Cooperative Fish and Wildlife Research Units Program: Idaho
Education, Research and Technical Assistance for Managing Our Natural Resources

Idaho Project


Assessing the Importance of Wetlands on DoD Installations for the Persistence of Wetland-dependent Birds

April 2012 - December 2019


Personnel

Participating Agencies

  • US Fish & Wildlife Service
  • Department of Defence-USACE
  • Nebraska Game and Parks Commission

This project will develop detailed habitat models for rare and endangered wetland birds. We will then use the models to rank the importance of over 600 DoD installations to wetland birds and conduct wetland bird surveys on a random subset of DoD installations to verify the models and provide estimates of abundance for these rare species.
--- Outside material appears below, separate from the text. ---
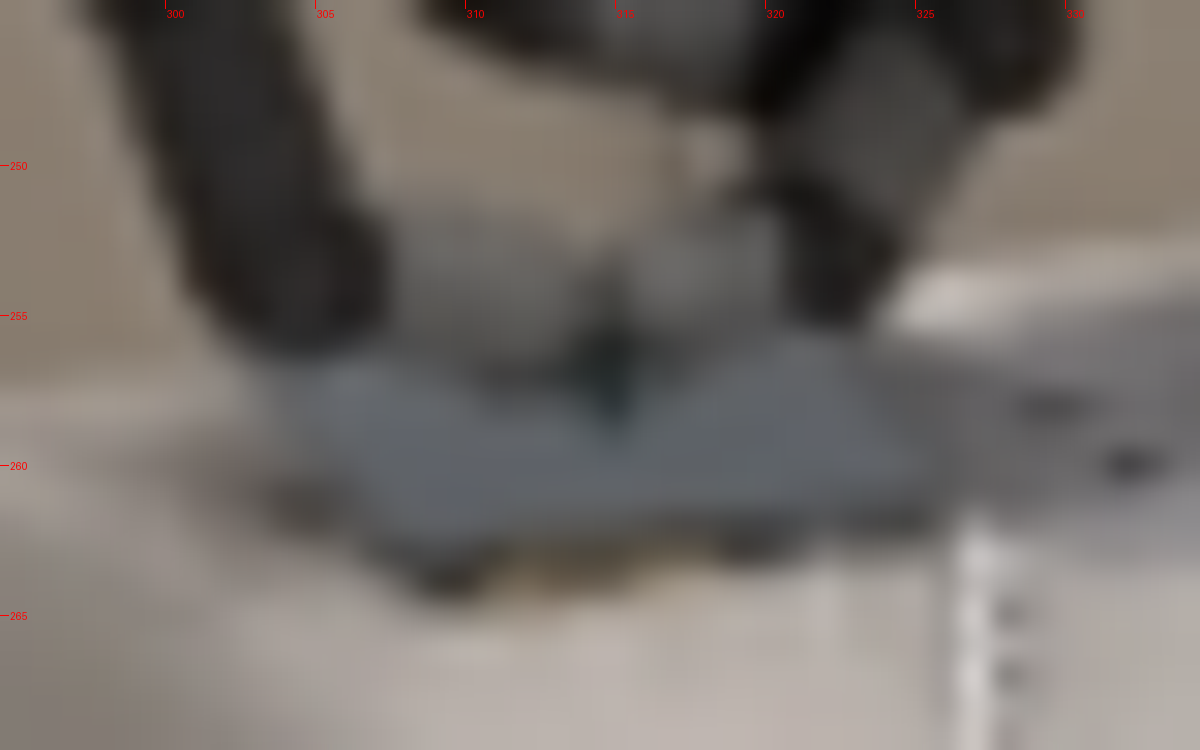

We will also rank non-DoD wetlands that are within the breeding range of the numerous state and federally endangered wetland birds to document the value of DoD wetlands to the preservation of these species. The project will contribute to a large partnership of agencies and organizations in North America that are conducting marsh bird surveys following a standardized protocol written by the project POC. The project will produce a first-of-its-kind inventory of the biological value of wetlands on DoD lands, detailed habitat models for each species (which are not currently available), and baseline survey data of secretive marsh birds at a large subset of DoD installations.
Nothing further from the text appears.